Prof. Delbert wrote two books, Politique Preventive du Cancer (1944) and L'Agriculture et la Sante' (1945), which are well documented reports of all his studies on Magnesium Chloride on cancer prevention, diphtheria pharyngitis, tonsillitis, hoarseness, common cold, influenza, asthma, bronchitis, broncho-pneumonia, pulmonary emphysema, "children diseases" (whooping-cough, measles, rubella, mumps, scarlet fever . . ), alimentary and professional poisonings, gastroenteritis, boils, abscesses, erysipelas, whitlow, septic pricks (wounds), puerperal fever and osteomyelitis (acute or chronic inflammatory process of the bone).

More recent research

Studies have clearly shown beyond any mathematical or statistical contestation that magnesium ingestion is the source of rapid increase of calcium and phosphorus, and that this occurs within a few days when given in overdose.

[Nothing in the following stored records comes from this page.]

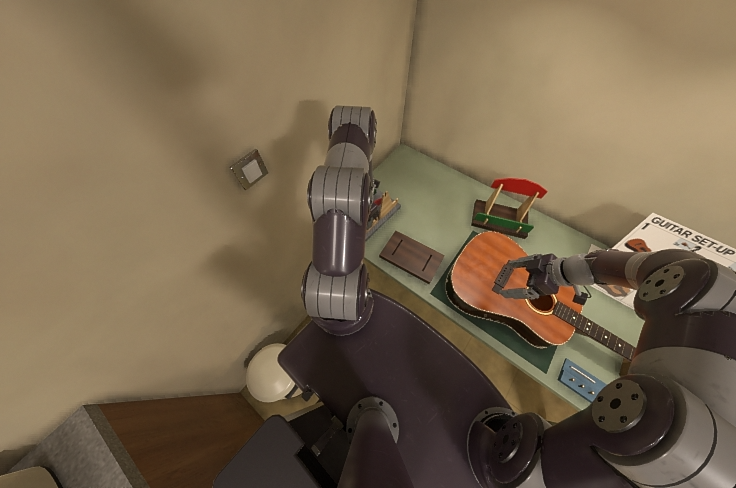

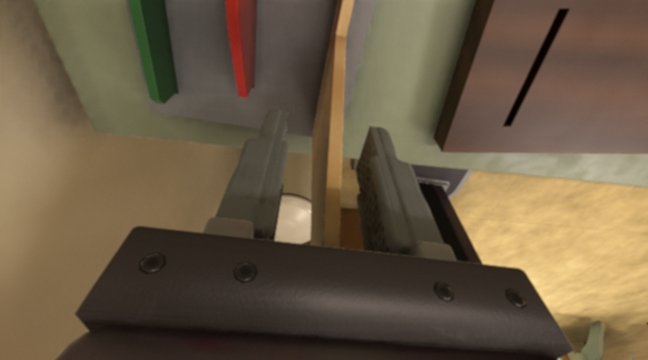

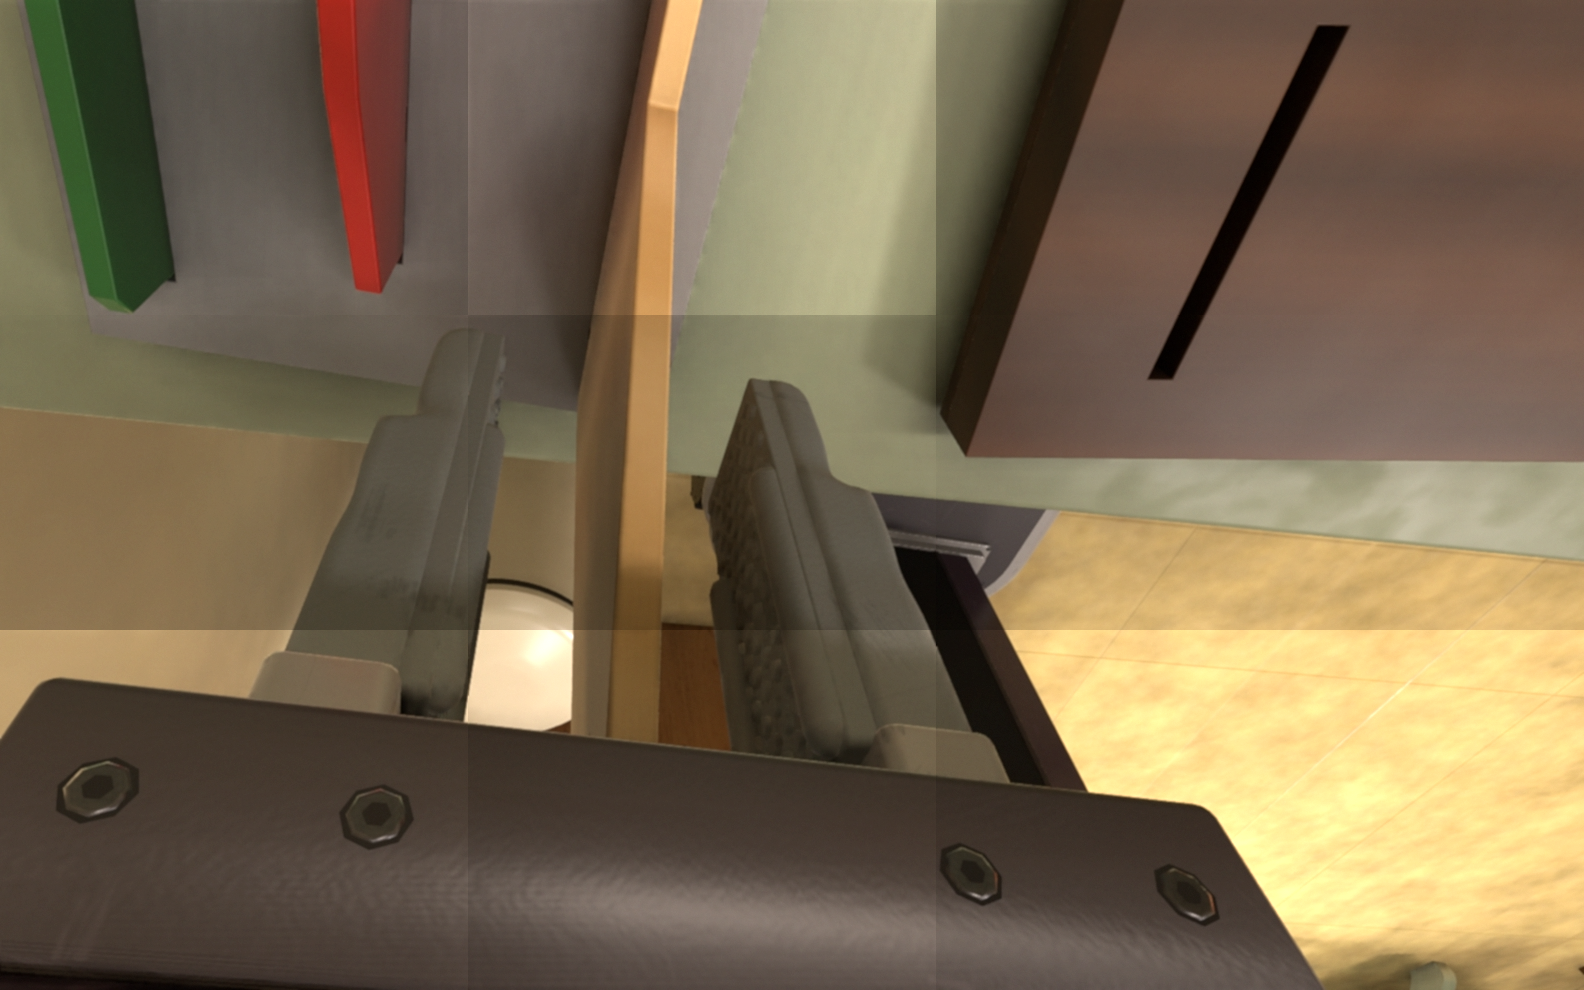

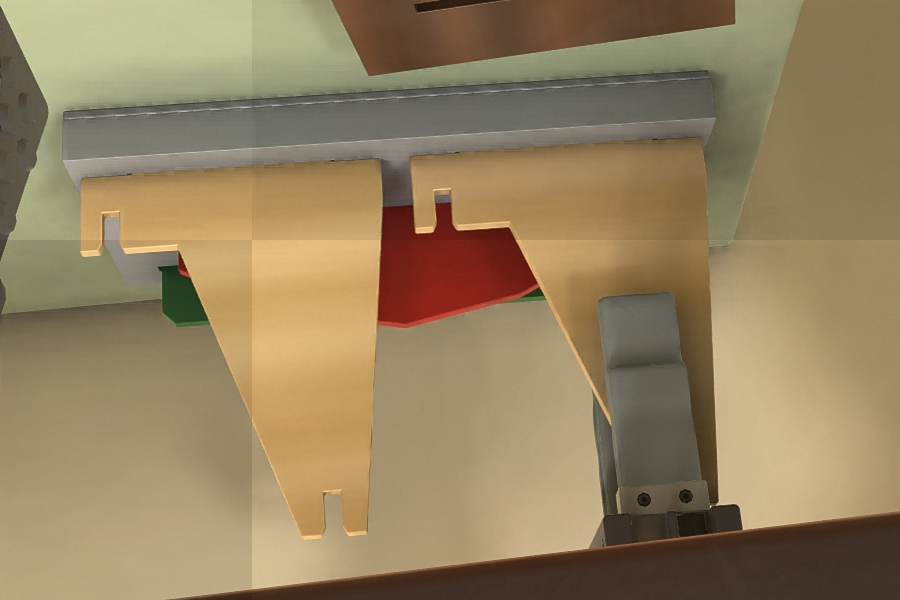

Studies have further implicated low magnesium levels in migraines, osteoporosis, diabetes, type II (magnesium is thought to influence cellular insulin receptors), Growth failure, Vertigo, Anorexia, Multiple Sclerosis, tremor, arteriosclerosis, rheumatoid arthritis and a number of other conditions too numerous to list here. In 1964, in the laboratories of Institute National de la recherché Agronomique, conducted an experiment with calves in order to demonstrate that the skeleton does not develop at all when the diet is deficient in magnesium. The calcium rate in the blood and muscles becomes too low and tetany results. Eventually death occurs, preceded by convulsions, if the magnesium deficiency is prolonged. Conversely, an overdose of magnesium helps develop the skeleton, hence we see clearly calcium and phophorus increase and a rapid increase in energy and weight. This occurs within a few days.

In 2000, Medi ca Company, Inc, Austria examined the effects of an oral magnesium supplement on brachial artery endothelial function and exercise tolerance in patients with coronary artery diseases. The study showed that oral magnesium supplementation results in a significant improvement in brachial artery endothelial function. The study demonstrated that oral magnesium supplementation is an adjuvant therapy for patients with coronary artery disease.

Magnesium and Cholesterol

Oral Magnesium chloride therapy improves coronary artery disease. Some laboratory and clinical trials have demonstrated that magnesium can reduce total and LDL cholesterol and increase HDL cholesterol. Experimental work has shown hypercoagulability and increased platelet aggregation during hypomagnesemia which contributes to thrombus formation. Magnesium is inversely related to platelet aggregation and ATP release; it can dependently inhibit a wide variety of agonists of platelet aggregation, such as TXA2 and stimulate prostacyclin (PG12) synthesis. Magnesium reduces vulnerability to oxygen-derived free radicals.